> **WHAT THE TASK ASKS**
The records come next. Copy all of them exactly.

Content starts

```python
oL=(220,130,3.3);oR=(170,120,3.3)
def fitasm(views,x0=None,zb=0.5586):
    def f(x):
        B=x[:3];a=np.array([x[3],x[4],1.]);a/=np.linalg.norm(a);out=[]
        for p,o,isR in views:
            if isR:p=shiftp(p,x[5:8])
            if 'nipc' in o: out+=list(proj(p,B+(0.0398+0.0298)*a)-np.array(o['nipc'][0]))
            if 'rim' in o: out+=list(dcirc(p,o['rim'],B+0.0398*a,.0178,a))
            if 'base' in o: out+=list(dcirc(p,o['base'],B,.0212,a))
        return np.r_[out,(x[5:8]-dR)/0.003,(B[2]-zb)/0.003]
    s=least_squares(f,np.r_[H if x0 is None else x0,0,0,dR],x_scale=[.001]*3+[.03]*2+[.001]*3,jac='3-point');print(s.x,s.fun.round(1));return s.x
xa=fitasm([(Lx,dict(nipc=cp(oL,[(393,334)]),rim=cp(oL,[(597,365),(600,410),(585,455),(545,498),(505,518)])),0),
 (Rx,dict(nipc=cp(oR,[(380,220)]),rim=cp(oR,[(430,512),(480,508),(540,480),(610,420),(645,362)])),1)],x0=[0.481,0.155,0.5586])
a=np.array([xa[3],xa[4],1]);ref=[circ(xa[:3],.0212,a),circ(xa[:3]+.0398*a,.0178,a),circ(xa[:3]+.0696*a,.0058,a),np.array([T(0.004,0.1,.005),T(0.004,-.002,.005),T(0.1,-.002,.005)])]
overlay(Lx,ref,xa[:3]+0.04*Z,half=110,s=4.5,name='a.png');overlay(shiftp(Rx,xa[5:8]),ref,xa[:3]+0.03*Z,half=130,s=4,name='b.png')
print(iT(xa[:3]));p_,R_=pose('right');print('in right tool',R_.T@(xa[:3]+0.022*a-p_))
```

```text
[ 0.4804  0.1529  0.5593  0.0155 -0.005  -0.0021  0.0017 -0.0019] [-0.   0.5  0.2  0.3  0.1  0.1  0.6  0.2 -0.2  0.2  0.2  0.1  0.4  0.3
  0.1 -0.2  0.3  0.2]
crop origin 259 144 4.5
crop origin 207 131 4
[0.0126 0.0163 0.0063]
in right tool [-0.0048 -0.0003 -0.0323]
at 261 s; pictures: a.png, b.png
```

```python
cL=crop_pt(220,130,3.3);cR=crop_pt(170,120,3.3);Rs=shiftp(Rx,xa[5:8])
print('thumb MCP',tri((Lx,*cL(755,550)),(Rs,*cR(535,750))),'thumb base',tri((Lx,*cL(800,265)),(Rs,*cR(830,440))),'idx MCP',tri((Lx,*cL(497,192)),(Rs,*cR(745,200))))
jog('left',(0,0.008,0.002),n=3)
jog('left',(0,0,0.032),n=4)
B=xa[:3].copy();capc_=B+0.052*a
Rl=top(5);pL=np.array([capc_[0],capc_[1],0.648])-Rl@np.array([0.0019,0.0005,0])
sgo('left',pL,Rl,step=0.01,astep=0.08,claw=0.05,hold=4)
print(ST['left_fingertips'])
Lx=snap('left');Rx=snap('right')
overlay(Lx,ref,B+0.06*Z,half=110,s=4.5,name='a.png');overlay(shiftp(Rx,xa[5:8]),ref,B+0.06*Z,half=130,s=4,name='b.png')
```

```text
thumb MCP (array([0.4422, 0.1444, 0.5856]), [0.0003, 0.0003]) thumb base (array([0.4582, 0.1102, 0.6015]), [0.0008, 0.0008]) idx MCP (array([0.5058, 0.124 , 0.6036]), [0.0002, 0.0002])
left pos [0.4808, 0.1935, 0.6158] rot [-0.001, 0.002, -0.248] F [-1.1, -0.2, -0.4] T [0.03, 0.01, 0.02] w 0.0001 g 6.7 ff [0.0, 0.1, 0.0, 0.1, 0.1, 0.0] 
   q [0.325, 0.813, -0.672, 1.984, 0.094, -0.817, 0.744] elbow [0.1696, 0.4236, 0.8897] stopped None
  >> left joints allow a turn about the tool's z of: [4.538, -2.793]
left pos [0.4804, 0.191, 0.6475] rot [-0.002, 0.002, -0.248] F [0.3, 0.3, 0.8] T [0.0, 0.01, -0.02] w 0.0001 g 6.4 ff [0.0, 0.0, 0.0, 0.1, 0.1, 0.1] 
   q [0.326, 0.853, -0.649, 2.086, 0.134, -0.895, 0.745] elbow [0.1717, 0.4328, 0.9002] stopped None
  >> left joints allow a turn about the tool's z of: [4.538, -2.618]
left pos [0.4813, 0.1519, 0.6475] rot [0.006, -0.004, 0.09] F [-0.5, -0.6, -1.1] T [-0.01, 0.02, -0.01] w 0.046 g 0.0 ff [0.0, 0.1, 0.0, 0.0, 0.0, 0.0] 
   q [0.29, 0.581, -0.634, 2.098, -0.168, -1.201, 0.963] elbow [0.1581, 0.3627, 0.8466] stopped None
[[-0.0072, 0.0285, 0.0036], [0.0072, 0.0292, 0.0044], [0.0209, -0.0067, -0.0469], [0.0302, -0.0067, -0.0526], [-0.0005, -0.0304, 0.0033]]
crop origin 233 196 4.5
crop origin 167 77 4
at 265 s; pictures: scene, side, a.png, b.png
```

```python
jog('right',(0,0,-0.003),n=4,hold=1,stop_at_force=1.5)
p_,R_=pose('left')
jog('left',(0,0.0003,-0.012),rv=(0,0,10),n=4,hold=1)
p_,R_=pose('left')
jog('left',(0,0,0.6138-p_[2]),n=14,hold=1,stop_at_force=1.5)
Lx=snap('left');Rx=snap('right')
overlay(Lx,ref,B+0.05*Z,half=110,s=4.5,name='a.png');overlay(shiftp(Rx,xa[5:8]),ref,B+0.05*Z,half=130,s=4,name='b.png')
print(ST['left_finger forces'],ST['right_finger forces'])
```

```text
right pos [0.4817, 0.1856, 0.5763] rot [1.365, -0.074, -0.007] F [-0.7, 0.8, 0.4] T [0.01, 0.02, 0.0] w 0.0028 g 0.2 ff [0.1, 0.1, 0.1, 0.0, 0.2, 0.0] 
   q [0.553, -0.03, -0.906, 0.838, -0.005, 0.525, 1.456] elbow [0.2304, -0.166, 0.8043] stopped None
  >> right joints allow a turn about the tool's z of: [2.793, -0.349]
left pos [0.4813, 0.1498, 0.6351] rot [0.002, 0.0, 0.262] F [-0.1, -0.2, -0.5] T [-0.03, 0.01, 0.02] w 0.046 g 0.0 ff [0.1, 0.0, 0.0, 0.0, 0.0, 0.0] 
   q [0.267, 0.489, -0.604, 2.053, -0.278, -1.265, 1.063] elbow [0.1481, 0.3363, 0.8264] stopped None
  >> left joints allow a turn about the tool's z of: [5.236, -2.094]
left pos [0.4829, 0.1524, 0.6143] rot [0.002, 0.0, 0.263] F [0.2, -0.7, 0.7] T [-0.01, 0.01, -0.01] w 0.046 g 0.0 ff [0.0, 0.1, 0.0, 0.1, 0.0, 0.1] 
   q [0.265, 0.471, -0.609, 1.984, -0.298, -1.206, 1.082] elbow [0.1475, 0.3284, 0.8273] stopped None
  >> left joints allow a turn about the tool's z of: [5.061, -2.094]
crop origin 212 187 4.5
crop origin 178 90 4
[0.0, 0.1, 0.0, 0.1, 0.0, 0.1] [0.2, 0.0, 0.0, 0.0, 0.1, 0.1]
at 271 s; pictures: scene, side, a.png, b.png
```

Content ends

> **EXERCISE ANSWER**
```python
oL=(220,130,3.3);oR=(170,120,3.3)
def fitasm(views,x0=None,zb=0.5586):
    def f(x):
        B=x[:3];a=np.array([x[3],x[4],1.]);a/=np.linalg.norm(a);out=[]
        for p,o,isR in views:
            if isR:p=shiftp(p,x[5:8])
            if 'nipc' in o: out+=list(proj(p,B+(0.0398+0.0298)*a)-np.array(o['nipc'][0]))
            if 'rim' in o: out+=list(dcirc(p,o['rim'],B+0.0398*a,.0178,a))
            if 'base' in o: out+=list(dcirc(p,o['base'],B,.0212,a))
        return np.r_[out,(x[5:8]-dR)/0.003,(B[2]-zb)/0.003]
    s=least_squares(f,np.r_[H if x0 is None else x0,0,0,dR],x_scale=[.001]*3+[.03]*2+[.001]*3,jac='3-point');print(s.x,s.fun.round(1));return s.x
xa=fitasm([(Lx,dict(nipc=cp(oL,[(393,334)]),rim=cp(oL,[(597,365),(600,410),(585,455),(545,498),(505,518)])),0),
 (Rx,dict(nipc=cp(oR,[(380,220)]),rim=cp(oR,[(430,512),(480,508),(540,480),(610,420),(645,362)])),1)],x0=[0.481,0.155,0.5586])
a=np.array([xa[3],xa[4],1]);ref=[circ(xa[:3],.0212,a),circ(xa[:3]+.0398*a,.0178,a),circ(xa[:3]+.0696*a,.0058,a),np.array([T(0.004,0.1,.005),T(0.004,-.002,.005),T(0.1,-.002,.005)])]
overlay(Lx,ref,xa[:3]+0.04*Z,half=110,s=4.5,name='a.png');overlay(shiftp(Rx,xa[5:8]),ref,xa[:3]+0.03*Z,half=130,s=4,name='b.png')
print(iT(xa[:3]));p_,R_=pose('right');print('in right tool',R_.T@(xa[:3]+0.022*a-p_))
```

```text
[ 0.4804  0.1529  0.5593  0.0155 -0.005  -0.0021  0.0017 -0.0019] [-0.   0.5  0.2  0.3  0.1  0.1  0.6  0.2 -0.2  0.2  0.2  0.1  0.4  0.3
  0.1 -0.2  0.3  0.2]
crop origin 259 144 4.5
crop origin 207 131 4
[0.0126 0.0163 0.0063]
in right tool [-0.0048 -0.0003 -0.0323]
at 261 s; pictures: a.png, b.png
```

```python
cL=crop_pt(220,130,3.3);cR=crop_pt(170,120,3.3);Rs=shiftp(Rx,xa[5:8])
print('thumb MCP',tri((Lx,*cL(755,550)),(Rs,*cR(535,750))),'thumb base',tri((Lx,*cL(800,265)),(Rs,*cR(830,440))),'idx MCP',tri((Lx,*cL(497,192)),(Rs,*cR(745,200))))
jog('left',(0,0.008,0.002),n=3)
jog('left',(0,0,0.032),n=4)
B=xa[:3].copy();capc_=B+0.052*a
Rl=top(5);pL=np.array([capc_[0],capc_[1],0.648])-Rl@np.array([0.0019,0.0005,0])
sgo('left',pL,Rl,step=0.01,astep=0.08,claw=0.05,hold=4)
print(ST['left_fingertips'])
Lx=snap('left');Rx=snap('right')
overlay(Lx,ref,B+0.06*Z,half=110,s=4.5,name='a.png');overlay(shiftp(Rx,xa[5:8]),ref,B+0.06*Z,half=130,s=4,name='b.png')
```

```text
thumb MCP (array([0.4422, 0.1444, 0.5856]), [0.0003, 0.0003]) thumb base (array([0.4582, 0.1102, 0.6015]), [0.0008, 0.0008]) idx MCP (array([0.5058, 0.124 , 0.6036]), [0.0002, 0.0002])
left pos [0.4808, 0.1935, 0.6158] rot [-0.001, 0.002, -0.248] F [-1.1, -0.2, -0.4] T [0.03, 0.01, 0.02] w 0.0001 g 6.7 ff [0.0, 0.1, 0.0, 0.1, 0.1, 0.0] 
   q [0.325, 0.813, -0.672, 1.984, 0.094, -0.817, 0.744] elbow [0.1696, 0.4236, 0.8897] stopped None
  >> left joints allow a turn about the tool's z of: [4.538, -2.793]
left pos [0.4804, 0.191, 0.6475] rot [-0.002, 0.002, -0.248] F [0.3, 0.3, 0.8] T [0.0, 0.01, -0.02] w 0.0001 g 6.4 ff [0.0, 0.0, 0.0, 0.1, 0.1, 0.1] 
   q [0.326, 0.853, -0.649, 2.086, 0.134, -0.895, 0.745] elbow [0.1717, 0.4328, 0.9002] stopped None
  >> left joints allow a turn about the tool's z of: [4.538, -2.618]
left pos [0.4813, 0.1519, 0.6475] rot [0.006, -0.004, 0.09] F [-0.5, -0.6, -1.1] T [-0.01, 0.02, -0.01] w 0.046 g 0.0 ff [0.0, 0.1, 0.0, 0.0, 0.0, 0.0] 
   q [0.29, 0.581, -0.634, 2.098, -0.168, -1.201, 0.963] elbow [0.1581, 0.3627, 0.8466] stopped None
[[-0.0072, 0.0285, 0.0036], [0.0072, 0.0292, 0.0044], [0.0209, -0.0067, -0.0469], [0.0302, -0.0067, -0.0526], [-0.0005, -0.0304, 0.0033]]
crop origin 233 196 4.5
crop origin 167 77 4
at 265 s; pictures: scene, side, a.png, b.png
```

```python
jog('right',(0,0,-0.003),n=4,hold=1,stop_at_force=1.5)
p_,R_=pose('left')
jog('left',(0,0.0003,-0.012),rv=(0,0,10),n=4,hold=1)
p_,R_=pose('left')
jog('left',(0,0,0.6138-p_[2]),n=14,hold=1,stop_at_force=1.5)
Lx=snap('left');Rx=snap('right')
overlay(Lx,ref,B+0.05*Z,half=110,s=4.5,name='a.png');overlay(shiftp(Rx,xa[5:8]),ref,B+0.05*Z,half=130,s=4,name='b.png')
print(ST['left_finger forces'],ST['right_finger forces'])
```

```text
right pos [0.4817, 0.1856, 0.5763] rot [1.365, -0.074, -0.007] F [-0.7, 0.8, 0.4] T [0.01, 0.02, 0.0] w 0.0028 g 0.2 ff [0.1, 0.1, 0.1, 0.0, 0.2, 0.0] 
   q [0.553, -0.03, -0.906, 0.838, -0.005, 0.525, 1.456] elbow [0.2304, -0.166, 0.8043] stopped None
  >> right joints allow a turn about the tool's z of: [2.793, -0.349]
left pos [0.4813, 0.1498, 0.6351] rot [0.002, 0.0, 0.262] F [-0.1, -0.2, -0.5] T [-0.03, 0.01, 0.02] w 0.046 g 0.0 ff [0.1, 0.0, 0.0, 0.0, 0.0, 0.0] 
   q [0.267, 0.489, -0.604, 2.053, -0.278, -1.265, 1.063] elbow [0.1481, 0.3363, 0.8264] stopped None
  >> left joints allow a turn about the tool's z of: [5.236, -2.094]
left pos [0.4829, 0.1524, 0.6143] rot [0.002, 0.0, 0.263] F [0.2, -0.7, 0.7] T [-0.01, 0.01, -0.01] w 0.046 g 0.0 ff [0.0, 0.1, 0.0, 0.1, 0.0, 0.1] 
   q [0.265, 0.471, -0.609, 1.984, -0.298, -1.206, 1.082] elbow [0.1475, 0.3284, 0.8273] stopped None
  >> left joints allow a turn about the tool's z of: [5.061, -2.094]
crop origin 212 187 4.5
crop origin 178 90 4
[0.0, 0.1, 0.0, 0.1, 0.0, 0.1] [0.2, 0.0, 0.0, 0.0, 0.1, 0.1]
at 271 s; pictures: scene, side, a.png, b.png
```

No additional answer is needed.